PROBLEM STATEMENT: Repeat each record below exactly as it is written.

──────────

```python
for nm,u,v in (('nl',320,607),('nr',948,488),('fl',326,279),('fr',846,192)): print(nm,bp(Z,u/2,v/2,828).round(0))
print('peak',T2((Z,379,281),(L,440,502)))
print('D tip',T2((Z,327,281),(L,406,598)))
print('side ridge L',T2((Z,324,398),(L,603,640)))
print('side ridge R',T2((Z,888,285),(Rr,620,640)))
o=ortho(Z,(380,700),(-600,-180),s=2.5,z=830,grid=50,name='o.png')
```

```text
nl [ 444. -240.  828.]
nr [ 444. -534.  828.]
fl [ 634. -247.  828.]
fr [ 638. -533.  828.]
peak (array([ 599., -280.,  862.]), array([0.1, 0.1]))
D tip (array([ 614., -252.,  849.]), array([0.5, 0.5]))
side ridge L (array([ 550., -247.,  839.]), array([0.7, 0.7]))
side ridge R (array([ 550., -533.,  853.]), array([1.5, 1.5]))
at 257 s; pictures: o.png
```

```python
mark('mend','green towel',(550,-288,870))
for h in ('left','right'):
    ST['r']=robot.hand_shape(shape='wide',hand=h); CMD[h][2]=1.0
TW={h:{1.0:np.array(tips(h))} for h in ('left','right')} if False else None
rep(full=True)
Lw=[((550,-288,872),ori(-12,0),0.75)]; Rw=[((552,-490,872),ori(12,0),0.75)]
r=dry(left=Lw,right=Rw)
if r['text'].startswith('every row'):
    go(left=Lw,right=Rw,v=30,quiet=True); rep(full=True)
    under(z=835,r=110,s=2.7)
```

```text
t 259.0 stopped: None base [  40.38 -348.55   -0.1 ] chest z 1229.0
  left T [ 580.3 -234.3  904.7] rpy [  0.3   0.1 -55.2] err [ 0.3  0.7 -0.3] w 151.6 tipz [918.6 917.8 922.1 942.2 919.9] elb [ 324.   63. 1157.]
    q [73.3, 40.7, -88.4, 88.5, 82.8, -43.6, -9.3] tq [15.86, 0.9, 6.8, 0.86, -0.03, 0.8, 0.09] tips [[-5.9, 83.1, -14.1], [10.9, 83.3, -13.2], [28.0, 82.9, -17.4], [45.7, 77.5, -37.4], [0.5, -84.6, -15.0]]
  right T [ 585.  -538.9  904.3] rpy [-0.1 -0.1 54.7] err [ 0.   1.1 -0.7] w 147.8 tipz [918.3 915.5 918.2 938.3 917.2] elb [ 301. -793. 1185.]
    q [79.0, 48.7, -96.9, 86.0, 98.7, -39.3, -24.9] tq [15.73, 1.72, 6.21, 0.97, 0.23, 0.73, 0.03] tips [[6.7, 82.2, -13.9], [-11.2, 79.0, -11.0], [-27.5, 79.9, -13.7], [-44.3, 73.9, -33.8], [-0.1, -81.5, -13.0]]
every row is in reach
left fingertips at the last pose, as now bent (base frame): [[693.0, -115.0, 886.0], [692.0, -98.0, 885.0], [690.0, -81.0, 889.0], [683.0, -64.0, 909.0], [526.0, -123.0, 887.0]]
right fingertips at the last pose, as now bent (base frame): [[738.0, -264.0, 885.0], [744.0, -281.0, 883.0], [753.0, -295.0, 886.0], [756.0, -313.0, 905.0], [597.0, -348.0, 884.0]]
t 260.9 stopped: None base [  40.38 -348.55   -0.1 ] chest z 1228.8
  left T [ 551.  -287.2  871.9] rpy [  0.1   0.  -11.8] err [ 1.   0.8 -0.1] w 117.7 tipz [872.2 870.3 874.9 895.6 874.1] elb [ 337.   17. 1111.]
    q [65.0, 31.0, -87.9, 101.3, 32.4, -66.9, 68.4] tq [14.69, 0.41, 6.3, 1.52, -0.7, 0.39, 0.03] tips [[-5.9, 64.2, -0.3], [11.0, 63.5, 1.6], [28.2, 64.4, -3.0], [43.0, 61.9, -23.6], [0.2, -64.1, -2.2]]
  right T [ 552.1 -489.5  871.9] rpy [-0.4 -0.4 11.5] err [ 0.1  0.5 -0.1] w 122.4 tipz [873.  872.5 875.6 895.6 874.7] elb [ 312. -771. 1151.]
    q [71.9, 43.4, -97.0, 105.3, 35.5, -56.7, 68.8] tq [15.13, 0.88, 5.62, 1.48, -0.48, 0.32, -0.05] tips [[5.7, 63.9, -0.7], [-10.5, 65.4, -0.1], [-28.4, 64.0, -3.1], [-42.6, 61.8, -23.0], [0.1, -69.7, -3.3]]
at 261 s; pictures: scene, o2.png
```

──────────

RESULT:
```python
for nm,u,v in (('nl',320,607),('nr',948,488),('fl',326,279),('fr',846,192)): print(nm,bp(Z,u/2,v/2,828).round(0))
print('peak',T2((Z,379,281),(L,440,502)))
print('D tip',T2((Z,327,281),(L,406,598)))
print('side ridge L',T2((Z,324,398),(L,603,640)))
print('side ridge R',T2((Z,888,285),(Rr,620,640)))
o=ortho(Z,(380,700),(-600,-180),s=2.5,z=830,grid=50,name='o.png')
```

```text
nl [ 444. -240.  828.]
nr [ 444. -534.  828.]
fl [ 634. -247.  828.]
fr [ 638. -533.  828.]
peak (array([ 599., -280.,  862.]), array([0.1, 0.1]))
D tip (array([ 614., -252.,  849.]), array([0.5, 0.5]))
side ridge L (array([ 550., -247.,  839.]), array([0.7, 0.7]))
side ridge R (array([ 550., -533.,  853.]), array([1.5, 1.5]))
at 257 s; pictures: o.png
```

```python
mark('mend','green towel',(550,-288,870))
for h in ('left','right'):
    ST['r']=robot.hand_shape(shape='wide',hand=h); CMD[h][2]=1.0
TW={h:{1.0:np.array(tips(h))} for h in ('left','right')} if False else None
rep(full=True)
Lw=[((550,-288,872),ori(-12,0),0.75)]; Rw=[((552,-490,872),ori(12,0),0.75)]
r=dry(left=Lw,right=Rw)
if r['text'].startswith('every row'):
    go(left=Lw,right=Rw,v=30,quiet=True); rep(full=True)
    under(z=835,r=110,s=2.7)
```

```text
t 259.0 stopped: None base [  40.38 -348.55   -0.1 ] chest z 1229.0
  left T [ 580.3 -234.3  904.7] rpy [  0.3   0.1 -55.2] err [ 0.3  0.7 -0.3] w 151.6 tipz [918.6 917.8 922.1 942.2 919.9] elb [ 324.   63. 1157.]
    q [73.3, 40.7, -88.4, 88.5, 82.8, -43.6, -9.3] tq [15.86, 0.9, 6.8, 0.86, -0.03, 0.8, 0.09] tips [[-5.9, 83.1, -14.1], [10.9, 83.3, -13.2], [28.0, 82.9, -17.4], [45.7, 77.5, -37.4], [0.5, -84.6, -15.0]]
  right T [ 585.  -538.9  904.3] rpy [-0.1 -0.1 54.7] err [ 0.   1.1 -0.7] w 147.8 tipz [918.3 915.5 918.2 938.3 917.2] elb [ 301. -793. 1185.]
    q [79.0, 48.7, -96.9, 86.0, 98.7, -39.3, -24.9] tq [15.73, 1.72, 6.21, 0.97, 0.23, 0.73, 0.03] tips [[6.7, 82.2, -13.9], [-11.2, 79.0, -11.0], [-27.5, 79.9, -13.7], [-44.3, 73.9, -33.8], [-0.1, -81.5, -13.0]]
every row is in reach
left fingertips at the last pose, as now bent (base frame): [[693.0, -115.0, 886.0], [692.0, -98.0, 885.0], [690.0, -81.0, 889.0], [683.0, -64.0, 909.0], [526.0, -123.0, 887.0]]
right fingertips at the last pose, as now bent (base frame): [[738.0, -264.0, 885.0], [744.0, -281.0, 883.0], [753.0, -295.0, 886.0], [756.0, -313.0, 905.0], [597.0, -348.0, 884.0]]
t 260.9 stopped: None base [  40.38 -348.55   -0.1 ] chest z 1228.8
  left T [ 551.  -287.2  871.9] rpy [  0.1   0.  -11.8] err [ 1.   0.8 -0.1] w 117.7 tipz [872.2 870.3 874.9 895.6 874.1] elb [ 337.   17. 1111.]
    q [65.0, 31.0, -87.9, 101.3, 32.4, -66.9, 68.4] tq [14.69, 0.41, 6.3, 1.52, -0.7, 0.39, 0.03] tips [[-5.9, 64.2, -0.3], [11.0, 63.5, 1.6], [28.2, 64.4, -3.0], [43.0, 61.9, -23.6], [0.2, -64.1, -2.2]]
  right T [ 552.1 -489.5  871.9] rpy [-0.4 -0.4 11.5] err [ 0.1  0.5 -0.1] w 122.4 tipz [873.  872.5 875.6 895.6 874.7] elb [ 312. -771. 1151.]
    q [71.9, 43.4, -97.0, 105.3, 35.5, -56.7, 68.8] tq [15.13, 0.88, 5.62, 1.48, -0.48, 0.32, -0.05] tips [[5.7, 63.9, -0.7], [-10.5, 65.4, -0.1], [-28.4, 64.0, -3.1], [-42.6, 61.8, -23.0], [0.1, -69.7, -3.3]]
at 261 s; pictures: scene, o2.png
```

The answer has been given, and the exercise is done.